When a "sex ray" aimed at the Earth causes the masses to erupt in bouts of frenzied fornication, intrepid Flesh Gordon (Jason Williams, Society) blasts off in a phallic rocketship, along with his allies Dale Ardor (Suzanne Fields, The Story of "O") and Dr. Flexi Jerkoff (Joseph Hudgins, nothing else), to confront the extraterrestrial perpetrators!  After passing through the sex ray (which provides a convenient excuse for a DP threesome), our intrepid trio lands on the planet Porno.  Upon arrival, they are forced to do battle with a nest of Penisauruses, and are then brought before depraved Emperor Wang the Perverted (Wiliam Hunt, TV's NYPD Blue).  The orgy scene that occurs in Wang's throne room was clearly the inspiration for a similar scene in Conan the Barbarian, right down to the score!  Wang decides to keep Dale for his bride, while sending Jerkoff off to work in his private laboratories and Flesh becomes the sex slave of his daughter, Amora (early porno starlet Nora Wieternik, Dr. Dildo's Secret).  After administering a serious deep-dicking to Amora, Flesh reconnects with Jerkoff, and the two set off with Amora's "Power Pasties," the only thing that can stop the sex ray!  After Dale is kidnapped by a group of underground "dykes" led by porno legend Candy Samples (Breast Orgy, here complete with hook hand and eyepatch!), Flesh teams up with a group of gay forest lads, rescues her and reunites with Dr.

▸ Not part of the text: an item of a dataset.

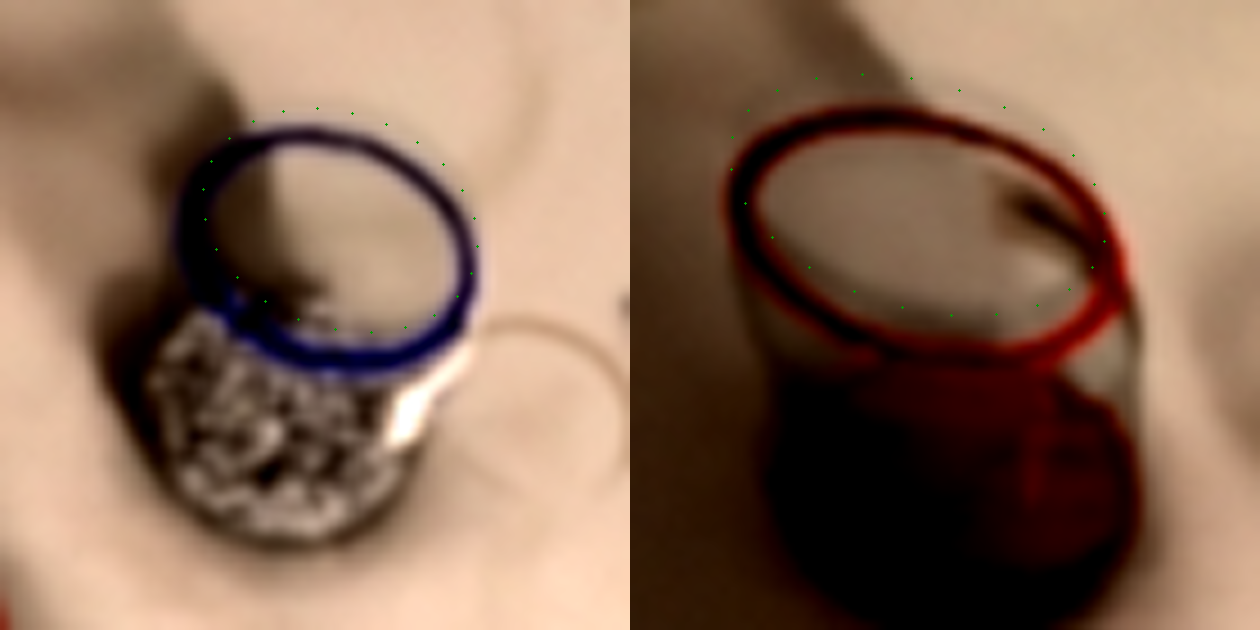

Jerkoff.  Returning to Wang's throne room, they're forced to deal with a giant toilet and hilarious, tie-wearing rapist robots, before confronting the ultimate evil behind Wang's throne, the well-animated, Harryhausen-inspired Great God Porno (voiced by a then-struggling actor named Craig T. Nelson-TV's Coach and, more importantly, Action Jackson!).

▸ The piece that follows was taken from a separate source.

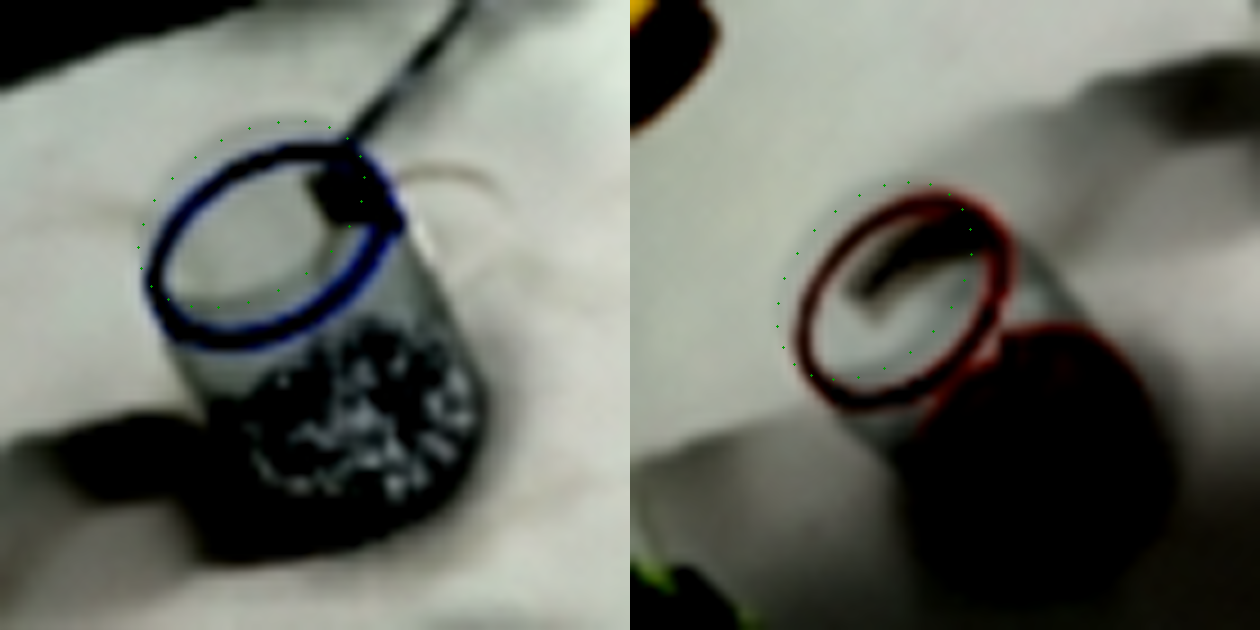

Flesh Gordon has become something of a mainstream release since it's "adults only" debut in 1972; I initially saw it on a VHS release in the mid-nineties and I swear it contained more hardcore action than the Hen's Tooth Video DVD that I watched for this entry.  Setting aside it's sleazier ambitions (and terrible acting), however, this is a genuinely loving and faithful tribute to the original Buster Krabbe Flash Gordon serials, right down to the costumes and bouncing-wire spaceship effects.  The (excellent) stop-motion creature effects were provided by soon-to-be-legends David Allen (Star Wars, Laserblast), Dennis Muren (Equinox, Jurassic Park) and Rick Baker (An American Werewolf in London, Gremlins 2: the New Batch).  Required viewing for visual effects historians!